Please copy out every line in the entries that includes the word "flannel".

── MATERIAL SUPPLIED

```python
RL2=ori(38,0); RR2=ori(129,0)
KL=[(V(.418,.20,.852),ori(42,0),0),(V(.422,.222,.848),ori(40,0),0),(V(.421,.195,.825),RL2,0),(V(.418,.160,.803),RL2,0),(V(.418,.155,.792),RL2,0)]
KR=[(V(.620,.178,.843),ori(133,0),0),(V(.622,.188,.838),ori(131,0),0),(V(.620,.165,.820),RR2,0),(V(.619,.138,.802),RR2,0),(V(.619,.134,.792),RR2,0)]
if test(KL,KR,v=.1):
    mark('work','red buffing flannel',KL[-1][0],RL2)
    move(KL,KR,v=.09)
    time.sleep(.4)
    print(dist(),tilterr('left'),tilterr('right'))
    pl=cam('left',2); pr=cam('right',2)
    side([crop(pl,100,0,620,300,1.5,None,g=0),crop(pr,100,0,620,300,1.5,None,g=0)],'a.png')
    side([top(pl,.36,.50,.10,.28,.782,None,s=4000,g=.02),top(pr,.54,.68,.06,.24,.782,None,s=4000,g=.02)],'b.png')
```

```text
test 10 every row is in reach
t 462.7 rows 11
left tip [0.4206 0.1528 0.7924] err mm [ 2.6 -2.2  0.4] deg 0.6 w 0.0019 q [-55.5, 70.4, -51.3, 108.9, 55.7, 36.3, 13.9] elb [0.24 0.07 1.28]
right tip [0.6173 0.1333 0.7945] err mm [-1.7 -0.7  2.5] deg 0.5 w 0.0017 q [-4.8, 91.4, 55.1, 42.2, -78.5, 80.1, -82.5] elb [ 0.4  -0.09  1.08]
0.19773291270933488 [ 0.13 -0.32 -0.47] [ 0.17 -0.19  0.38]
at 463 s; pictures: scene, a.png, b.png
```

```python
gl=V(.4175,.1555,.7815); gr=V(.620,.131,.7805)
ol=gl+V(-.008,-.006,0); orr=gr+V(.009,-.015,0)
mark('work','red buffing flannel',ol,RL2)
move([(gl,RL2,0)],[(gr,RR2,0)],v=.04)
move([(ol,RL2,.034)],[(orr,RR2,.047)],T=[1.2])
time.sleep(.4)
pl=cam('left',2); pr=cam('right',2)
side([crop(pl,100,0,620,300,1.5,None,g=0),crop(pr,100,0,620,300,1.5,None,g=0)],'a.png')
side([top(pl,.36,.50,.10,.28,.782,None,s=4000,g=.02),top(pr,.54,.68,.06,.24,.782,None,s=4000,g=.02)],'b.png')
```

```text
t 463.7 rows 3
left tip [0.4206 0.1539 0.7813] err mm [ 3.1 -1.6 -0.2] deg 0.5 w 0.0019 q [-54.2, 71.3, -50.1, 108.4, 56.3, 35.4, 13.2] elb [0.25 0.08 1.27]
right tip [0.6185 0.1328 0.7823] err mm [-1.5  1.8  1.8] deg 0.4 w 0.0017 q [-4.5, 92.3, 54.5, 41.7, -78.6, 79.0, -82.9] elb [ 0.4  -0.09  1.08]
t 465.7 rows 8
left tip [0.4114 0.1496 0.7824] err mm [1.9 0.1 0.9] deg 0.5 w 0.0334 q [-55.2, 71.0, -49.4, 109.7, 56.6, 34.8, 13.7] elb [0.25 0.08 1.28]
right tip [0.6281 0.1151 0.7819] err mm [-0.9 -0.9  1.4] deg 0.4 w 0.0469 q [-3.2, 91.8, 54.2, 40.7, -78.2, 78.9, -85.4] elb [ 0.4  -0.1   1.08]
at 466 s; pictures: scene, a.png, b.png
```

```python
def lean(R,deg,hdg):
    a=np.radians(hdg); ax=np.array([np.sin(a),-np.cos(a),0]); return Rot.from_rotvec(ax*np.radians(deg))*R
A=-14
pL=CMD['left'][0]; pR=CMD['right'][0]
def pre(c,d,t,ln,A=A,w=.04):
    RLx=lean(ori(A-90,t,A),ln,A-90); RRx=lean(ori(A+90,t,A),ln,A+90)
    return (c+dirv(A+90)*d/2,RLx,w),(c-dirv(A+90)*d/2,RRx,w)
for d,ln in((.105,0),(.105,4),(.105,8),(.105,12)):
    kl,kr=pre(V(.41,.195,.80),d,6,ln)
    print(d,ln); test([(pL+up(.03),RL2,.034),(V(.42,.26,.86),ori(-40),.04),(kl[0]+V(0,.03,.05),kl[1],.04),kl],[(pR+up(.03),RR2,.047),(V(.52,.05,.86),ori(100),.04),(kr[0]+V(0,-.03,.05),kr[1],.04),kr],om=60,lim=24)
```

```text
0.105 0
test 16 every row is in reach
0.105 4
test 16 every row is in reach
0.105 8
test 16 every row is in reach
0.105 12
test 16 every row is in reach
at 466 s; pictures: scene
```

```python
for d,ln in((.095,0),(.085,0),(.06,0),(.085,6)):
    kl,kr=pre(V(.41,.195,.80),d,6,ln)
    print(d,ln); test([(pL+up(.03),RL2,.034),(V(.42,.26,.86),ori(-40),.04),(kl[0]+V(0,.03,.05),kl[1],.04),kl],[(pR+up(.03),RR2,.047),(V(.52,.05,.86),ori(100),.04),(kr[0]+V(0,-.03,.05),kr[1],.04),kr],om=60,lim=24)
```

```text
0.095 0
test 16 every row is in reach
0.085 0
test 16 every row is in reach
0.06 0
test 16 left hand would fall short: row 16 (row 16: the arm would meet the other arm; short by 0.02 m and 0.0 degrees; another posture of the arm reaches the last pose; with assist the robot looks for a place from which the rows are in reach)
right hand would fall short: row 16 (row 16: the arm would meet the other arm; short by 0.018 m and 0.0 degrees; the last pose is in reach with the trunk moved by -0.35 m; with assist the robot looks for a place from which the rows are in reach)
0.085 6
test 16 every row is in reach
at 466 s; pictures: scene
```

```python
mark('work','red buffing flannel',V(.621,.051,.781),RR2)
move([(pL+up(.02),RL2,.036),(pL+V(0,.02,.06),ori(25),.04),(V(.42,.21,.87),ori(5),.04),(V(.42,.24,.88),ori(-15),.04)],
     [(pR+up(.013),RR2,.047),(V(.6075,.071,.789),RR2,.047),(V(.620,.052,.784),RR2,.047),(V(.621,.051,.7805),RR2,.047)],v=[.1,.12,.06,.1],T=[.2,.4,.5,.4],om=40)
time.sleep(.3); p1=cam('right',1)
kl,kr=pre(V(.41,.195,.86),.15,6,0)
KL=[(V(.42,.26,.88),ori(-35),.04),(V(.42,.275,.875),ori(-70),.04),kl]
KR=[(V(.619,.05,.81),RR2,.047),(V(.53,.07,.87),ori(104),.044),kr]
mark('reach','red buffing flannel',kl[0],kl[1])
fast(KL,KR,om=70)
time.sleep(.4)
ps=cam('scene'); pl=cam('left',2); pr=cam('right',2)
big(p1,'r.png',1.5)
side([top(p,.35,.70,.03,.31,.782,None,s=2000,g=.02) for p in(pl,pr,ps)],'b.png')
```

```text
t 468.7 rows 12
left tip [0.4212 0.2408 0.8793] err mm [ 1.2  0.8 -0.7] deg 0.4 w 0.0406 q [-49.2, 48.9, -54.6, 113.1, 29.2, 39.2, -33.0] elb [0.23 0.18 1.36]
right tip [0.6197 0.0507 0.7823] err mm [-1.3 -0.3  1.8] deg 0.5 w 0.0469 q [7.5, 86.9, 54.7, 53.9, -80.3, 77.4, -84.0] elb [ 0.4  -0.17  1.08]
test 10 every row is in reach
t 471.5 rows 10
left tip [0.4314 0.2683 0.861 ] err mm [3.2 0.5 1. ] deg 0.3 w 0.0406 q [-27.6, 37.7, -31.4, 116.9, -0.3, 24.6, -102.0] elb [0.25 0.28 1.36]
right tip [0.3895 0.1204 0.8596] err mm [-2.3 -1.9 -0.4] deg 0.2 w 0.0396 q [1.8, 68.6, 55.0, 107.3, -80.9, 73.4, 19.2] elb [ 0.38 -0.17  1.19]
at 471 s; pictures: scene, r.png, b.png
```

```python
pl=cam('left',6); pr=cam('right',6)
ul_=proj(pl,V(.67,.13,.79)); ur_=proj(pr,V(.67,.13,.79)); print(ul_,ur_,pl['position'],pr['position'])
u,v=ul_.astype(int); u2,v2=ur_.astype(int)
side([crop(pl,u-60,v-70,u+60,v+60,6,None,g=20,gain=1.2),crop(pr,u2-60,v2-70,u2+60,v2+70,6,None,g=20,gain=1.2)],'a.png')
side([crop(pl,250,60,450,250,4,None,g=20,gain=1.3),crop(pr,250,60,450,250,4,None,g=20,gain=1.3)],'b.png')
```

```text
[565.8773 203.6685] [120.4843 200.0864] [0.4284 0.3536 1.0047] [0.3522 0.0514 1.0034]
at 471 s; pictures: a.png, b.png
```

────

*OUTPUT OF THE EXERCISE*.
    mark('work','red buffing flannel',KL[-1][0],RL2)
mark('work','red buffing flannel',ol,RL2)
mark('work','red buffing flannel',V(.621,.051,.781),RR2)
mark('reach','red buffing flannel',kl[0],kl[1])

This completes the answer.